Materials and Methods
Reagents
Purified recombinant human C5a was purchased from Sigma-Aldrich. DBP was purified from human plasma and purchased from Biodesign International. BSA, goat IgG, ionomycin, DNase I, chondroitinase AC, and zymosan A (yeast cell walls from Saccharomyces cerevisiae) were obtained from Sigma-Aldrich. The protease inhibitors PMSF and 1,10-phenanthroline were purchased from Sigma-Aldrich, whereas Pefabloc SC and E-64 were purchased from Roche Applied Science. Polyclonal Abs to CD44 and annexin A2, directed against a specific peptide epitope, were produced in goats. The affinity-purified Abs, CD44 (N-18) and annexin A2 (C-16) and their corresponding peptide Ags (Ag blocking peptide) were obtained from Santa Cruz Biotechnology. Polyclonal anti-DBP was purchased from DiaSorin and then affinity-purified using immobilized DBP. Monoclonal anti-DBP (MAK-89) was a generous gift from the late Dr. J. Haddad (University of Pennsylvania, Philadelphia, PA). Sterile, pyrogen-free water, HBSS, PBS, RPMI 1640, and 1 M HEPES solution were purchased from Mediatech.
Isolation of human blood products
Neutrophils, serum, and plasma were isolated from the venous blood of healthy, medication-free, paid volunteers who gave informed consent. The Institutional Review Board of Stony Brook University approved this procedure. These procedures have been described in detail previously (15).
In vitro culture of U937 cells
U937 cells were originally obtained from the American Type Culture Collection and transfected with either the human C5a receptor or the empty plasmid vector as detailed previously (16). U937 cells were cultured at 37°C, 5% CO2 in RPMI 1640 containing 10% FBS (HyClone) and 400 μg/ml active G418 (Invitrogen Life Technologies) and maintained at a density between 2 × 105 and 1.5 × 106/ml.

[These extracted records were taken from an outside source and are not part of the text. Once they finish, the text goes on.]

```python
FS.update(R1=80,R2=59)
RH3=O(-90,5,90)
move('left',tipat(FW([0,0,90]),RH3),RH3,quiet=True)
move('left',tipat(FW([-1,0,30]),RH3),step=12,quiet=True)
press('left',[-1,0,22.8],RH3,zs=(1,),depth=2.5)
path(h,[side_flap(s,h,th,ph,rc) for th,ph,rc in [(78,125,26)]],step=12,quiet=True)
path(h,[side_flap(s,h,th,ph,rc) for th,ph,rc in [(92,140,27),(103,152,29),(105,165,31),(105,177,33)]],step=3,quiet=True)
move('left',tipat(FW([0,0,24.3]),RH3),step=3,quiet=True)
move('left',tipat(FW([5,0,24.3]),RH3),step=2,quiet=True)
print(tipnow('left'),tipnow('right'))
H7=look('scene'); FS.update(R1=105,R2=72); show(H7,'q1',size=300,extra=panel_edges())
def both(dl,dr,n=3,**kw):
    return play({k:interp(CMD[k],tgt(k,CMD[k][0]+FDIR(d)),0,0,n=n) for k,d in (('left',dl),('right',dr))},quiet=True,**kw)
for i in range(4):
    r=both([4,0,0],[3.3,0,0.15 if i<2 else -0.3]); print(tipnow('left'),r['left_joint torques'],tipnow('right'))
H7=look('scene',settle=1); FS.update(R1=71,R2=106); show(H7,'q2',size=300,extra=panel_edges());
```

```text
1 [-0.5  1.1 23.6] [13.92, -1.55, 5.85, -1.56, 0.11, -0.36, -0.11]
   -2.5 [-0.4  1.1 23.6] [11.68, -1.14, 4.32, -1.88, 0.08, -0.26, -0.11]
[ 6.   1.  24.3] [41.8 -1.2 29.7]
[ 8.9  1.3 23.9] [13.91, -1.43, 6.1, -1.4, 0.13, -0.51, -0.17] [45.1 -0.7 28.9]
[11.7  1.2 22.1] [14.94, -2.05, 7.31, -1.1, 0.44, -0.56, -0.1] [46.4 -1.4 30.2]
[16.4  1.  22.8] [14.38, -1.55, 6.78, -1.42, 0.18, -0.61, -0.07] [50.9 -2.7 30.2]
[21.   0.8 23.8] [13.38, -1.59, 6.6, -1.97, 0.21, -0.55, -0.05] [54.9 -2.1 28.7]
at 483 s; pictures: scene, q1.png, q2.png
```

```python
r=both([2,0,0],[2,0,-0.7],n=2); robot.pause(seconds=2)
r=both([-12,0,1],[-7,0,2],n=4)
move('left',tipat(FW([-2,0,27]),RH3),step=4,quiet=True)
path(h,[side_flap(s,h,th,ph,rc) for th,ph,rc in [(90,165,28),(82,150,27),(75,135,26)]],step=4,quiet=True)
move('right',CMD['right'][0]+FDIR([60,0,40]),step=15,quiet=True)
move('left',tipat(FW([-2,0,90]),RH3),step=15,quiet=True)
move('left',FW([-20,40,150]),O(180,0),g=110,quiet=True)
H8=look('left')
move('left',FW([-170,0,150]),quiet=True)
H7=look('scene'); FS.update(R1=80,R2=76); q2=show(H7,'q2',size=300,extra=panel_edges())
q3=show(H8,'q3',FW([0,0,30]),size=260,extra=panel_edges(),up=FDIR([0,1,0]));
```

Preparation of C-activated serum and plasma
Serum and citrated plasma (1 ml each) were incubated for 1 h at 37°C with 10 mg of zymosan. Particulate matter was removed by centrifugation (15,000 × g) for 5 min at 4°C using a microfuge. Samples were then aliquoted and frozen at −20°C.
Chemotaxis assay
Cell movement was quantitated using a 48-well microchemotaxis chamber (NeuroProbe) and 5.0-μm pore size cellulose nitrate filters (purchased from NeuroProbe) as previously described (13). Cell movement was quantitated microscopically by measuring the distance in micrometers that the leading front of cells had migrated into the filter according to the method described by Zigmond and Hirsch (17). In each experiment, five fields per duplicate filter were measured at ×400 magnification. The value of the background controls for random cell movement (cells responding to buffer) has been subtracted in all cases so that the data are presented as net movement in micrometers.
DBP binding assay
DBP was labeled with AlexaFluor 488 Protein Labeling kit (Molecular Probes) according to the manufacturer’s instructions. U937-C5aR cells (50 × 106 cells/ml) in HBSS were pretreated with 100 nM ionomycin for 15 min at 37°C. The cells were then treated with protease inhibitor mixture (2 mM PMSF, 2 mM 1,10-phenanthroline, 0.5 mM E-64, and 0.5 mM Pefabloc), to prevent shedding of the DBP binding site, and incubated with 1 μM AlexaFluor 488-labeled DBP in HBSS containing 0.1% BSA (assay buffer) at 37°C for 45 min. After the incubation period, cells were washed in HBSS and resuspended in assay buffer and the relative fluorescence was measured using a Spectramax M2 (Molecular Devices). All samples were assayed in triplicate.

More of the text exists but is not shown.